Over the years the Ramblers have been a major force in access and conservation work in Scotland. Now the UK head office of the Ramblers is proposing closing the Scottish office, making the staff redundant and then reemploying two of them to work from home on reduced wages. The same is proposed for the Ramblers in Wales – I don’t know what effect this will have there. I do know that this will have serious consequences in Scotland and suggests that the Ramblers Board in London have little knowledge or understanding of the role Ramblers Scotland plays. I’ve worked with the Scottish Ramblers staff – most recently on the Beauly-Denny Landscape Group – and know just how good and committed they are. Losing them will be a big blow to all outdoors people in Scotland. Unfortunately the Ramblers are a UK based group run from London and the Scottish branch is just that, a branch. Maybe it’s time for Ramblers Scotland to break loose and become an independent Scottish organisation not beholden to London masters.
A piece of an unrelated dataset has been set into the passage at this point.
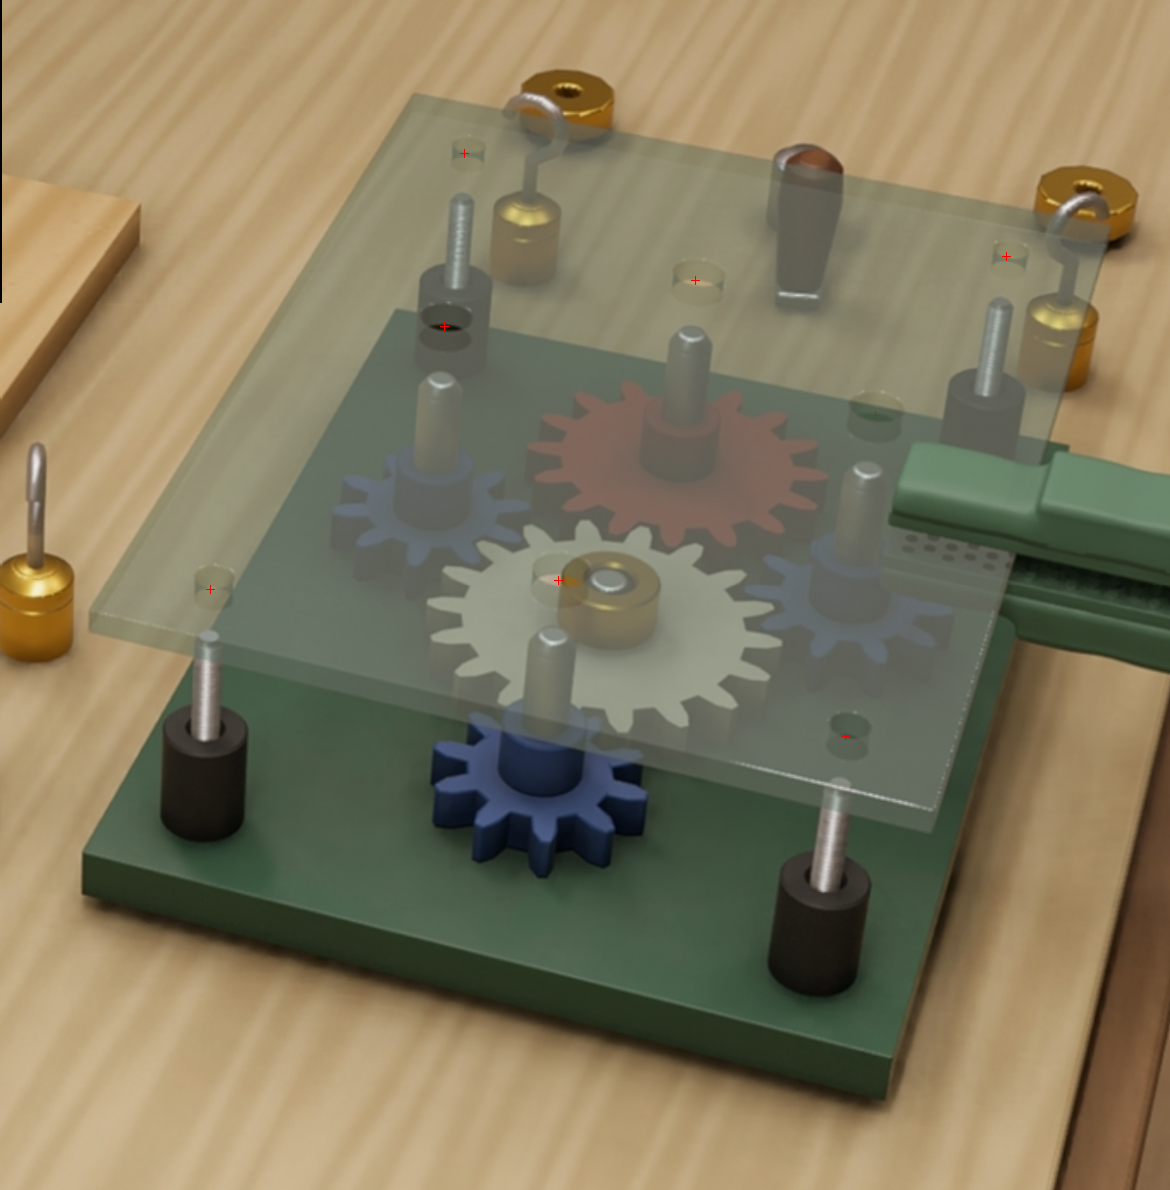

Cameron McNeish, a Vice-President and former President of Ramblers Scotland, has written good pieces on this on his blog and on the TGO forum in the Speak Out section. His heading “have the Ramblers gone completely mad?” shows what he thinks. There is also a good piece by Rob Edwards in the Sunday Herald under the heading "Death by a vicious cut for Ramblers Scotland".
I’ve been concerned for some time that the Ramblers are becoming a cosy Southern England organisation, losing their radical heritage and commitment. I’ve been a member for many years. It looks like I won’t be renewing.
Update: Dick Balharry, Dennis Canavan and Cameron McNeish, the President, Convener and Vice-President of Ramblers Scotland have launched an appeal for £200,000 to keep the organisation going.